About Campus

EuropeNow Campus is the teaching and learning corner of EuropeNow. Its goal is to bridge interdisciplinary research with pedagogy by highlighting how educators engage students with major research questions relating to Europe. It also gives instructors innovative pedagogical tools around critical topics by gathering educational materials and featuring educators’ reflections on their experiences in the classroom environment and beyond. Through its different content types, EuropeNow Campus seeks to promote a culture of sharing best practices and to encourage the creation of a pedagogical commons to become a go-to platform for teaching Europe.

While “Campus spotlights” focus on Council for European Studies member institutions, other Campus projects, courses, and people come out of any institution in the United States and Europe to serve as inspirations, models, or blueprints for educators of all stripes. EuropeNow Campus is especially interested in approaches that use the post-secondary classroom to make concrete contributions towards investigating pressing challenges that the world faces today–the global refugee crisis, climate change, and health  inequalities, to name a few.
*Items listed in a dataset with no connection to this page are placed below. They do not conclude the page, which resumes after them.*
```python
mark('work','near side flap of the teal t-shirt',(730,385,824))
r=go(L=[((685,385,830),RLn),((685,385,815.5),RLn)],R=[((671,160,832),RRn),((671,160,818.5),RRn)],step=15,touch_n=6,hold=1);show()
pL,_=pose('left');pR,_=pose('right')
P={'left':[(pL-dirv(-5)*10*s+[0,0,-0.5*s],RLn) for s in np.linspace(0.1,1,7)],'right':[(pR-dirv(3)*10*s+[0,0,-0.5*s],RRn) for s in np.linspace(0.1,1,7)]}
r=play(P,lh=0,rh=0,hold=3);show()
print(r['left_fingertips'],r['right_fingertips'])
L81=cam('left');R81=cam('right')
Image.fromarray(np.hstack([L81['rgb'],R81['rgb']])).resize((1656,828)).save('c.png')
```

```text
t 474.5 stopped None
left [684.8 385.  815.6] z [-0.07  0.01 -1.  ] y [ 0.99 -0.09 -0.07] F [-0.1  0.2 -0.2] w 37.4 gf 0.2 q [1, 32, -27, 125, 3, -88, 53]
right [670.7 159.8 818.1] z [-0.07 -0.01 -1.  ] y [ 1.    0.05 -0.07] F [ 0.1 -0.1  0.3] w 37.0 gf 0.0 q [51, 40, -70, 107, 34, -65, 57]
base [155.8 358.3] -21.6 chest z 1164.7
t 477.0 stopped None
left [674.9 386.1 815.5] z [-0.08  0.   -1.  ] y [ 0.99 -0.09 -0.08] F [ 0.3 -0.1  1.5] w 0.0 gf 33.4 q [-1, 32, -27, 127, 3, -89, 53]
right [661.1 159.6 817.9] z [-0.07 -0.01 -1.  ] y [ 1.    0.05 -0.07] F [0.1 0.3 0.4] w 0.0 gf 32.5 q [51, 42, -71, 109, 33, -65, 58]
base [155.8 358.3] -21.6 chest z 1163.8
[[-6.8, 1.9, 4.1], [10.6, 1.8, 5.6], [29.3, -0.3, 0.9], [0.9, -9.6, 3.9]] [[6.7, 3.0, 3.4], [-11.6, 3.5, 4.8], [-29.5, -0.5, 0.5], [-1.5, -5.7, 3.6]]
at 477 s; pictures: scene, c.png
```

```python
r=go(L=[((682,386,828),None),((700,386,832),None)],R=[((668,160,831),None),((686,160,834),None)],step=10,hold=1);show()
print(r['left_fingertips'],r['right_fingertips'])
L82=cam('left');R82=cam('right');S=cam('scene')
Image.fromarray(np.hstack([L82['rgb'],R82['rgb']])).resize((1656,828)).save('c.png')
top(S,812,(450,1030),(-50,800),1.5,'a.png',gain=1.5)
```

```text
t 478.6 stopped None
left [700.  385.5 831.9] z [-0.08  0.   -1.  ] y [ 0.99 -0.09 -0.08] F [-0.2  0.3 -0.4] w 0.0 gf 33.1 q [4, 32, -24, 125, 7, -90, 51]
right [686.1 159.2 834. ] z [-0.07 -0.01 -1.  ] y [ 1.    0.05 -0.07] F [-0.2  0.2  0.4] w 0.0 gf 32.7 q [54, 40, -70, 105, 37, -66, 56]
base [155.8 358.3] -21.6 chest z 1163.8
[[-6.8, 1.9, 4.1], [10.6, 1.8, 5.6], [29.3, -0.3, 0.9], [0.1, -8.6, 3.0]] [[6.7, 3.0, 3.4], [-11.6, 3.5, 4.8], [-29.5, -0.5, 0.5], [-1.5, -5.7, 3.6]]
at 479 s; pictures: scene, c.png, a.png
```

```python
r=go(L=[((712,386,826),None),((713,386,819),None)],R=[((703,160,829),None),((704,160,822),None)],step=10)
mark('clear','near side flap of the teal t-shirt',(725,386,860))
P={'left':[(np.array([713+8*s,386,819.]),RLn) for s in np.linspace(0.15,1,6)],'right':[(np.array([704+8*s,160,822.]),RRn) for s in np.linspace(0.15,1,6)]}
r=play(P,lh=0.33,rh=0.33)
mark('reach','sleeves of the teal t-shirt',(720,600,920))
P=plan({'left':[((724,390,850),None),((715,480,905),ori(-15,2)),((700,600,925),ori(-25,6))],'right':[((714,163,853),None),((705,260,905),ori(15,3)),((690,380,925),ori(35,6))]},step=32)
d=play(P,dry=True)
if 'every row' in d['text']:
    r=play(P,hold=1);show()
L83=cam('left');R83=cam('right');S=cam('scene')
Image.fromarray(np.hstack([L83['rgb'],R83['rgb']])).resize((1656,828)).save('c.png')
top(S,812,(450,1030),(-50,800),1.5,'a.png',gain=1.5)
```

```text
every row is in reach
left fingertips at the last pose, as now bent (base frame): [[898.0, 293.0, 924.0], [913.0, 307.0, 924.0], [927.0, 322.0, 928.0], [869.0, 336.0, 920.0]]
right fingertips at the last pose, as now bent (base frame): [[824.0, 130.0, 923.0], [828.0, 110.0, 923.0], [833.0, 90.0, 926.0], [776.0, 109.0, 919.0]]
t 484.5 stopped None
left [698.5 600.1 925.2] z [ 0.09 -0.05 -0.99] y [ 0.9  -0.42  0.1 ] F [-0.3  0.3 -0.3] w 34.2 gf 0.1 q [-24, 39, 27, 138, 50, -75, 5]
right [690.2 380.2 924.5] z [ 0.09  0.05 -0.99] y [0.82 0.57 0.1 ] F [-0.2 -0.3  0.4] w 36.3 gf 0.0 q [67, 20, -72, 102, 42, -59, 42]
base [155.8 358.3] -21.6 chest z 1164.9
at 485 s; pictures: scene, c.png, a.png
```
Colleges and universities play a key role in confronting these pressing issues, not just through research, but by helping students learn how to engage critically and responsibly with the world around them. Profiles featured here dig into the crux of how educators have successfully implemented new strategies for pedagogical endeavors at their institutions and yielded concrete outcomes. In addition to highlighting these undertakings, EuropeNow Campus regularly publishes syllabi and reading lists connecting to EuropeNow topics, suggests how EuropeNow content can constitute a useful resource in educational settings, and conducts interviews with students and educators who contribute to narrowing the gap between classroom learning and real-world impact. Campus not only aims at supporting curriculum development but also at changing the student-teacher relationship, in effect blurring the lines between consumers and producers of knowledge, while also linking classrooms and campuses across space and national boundaries.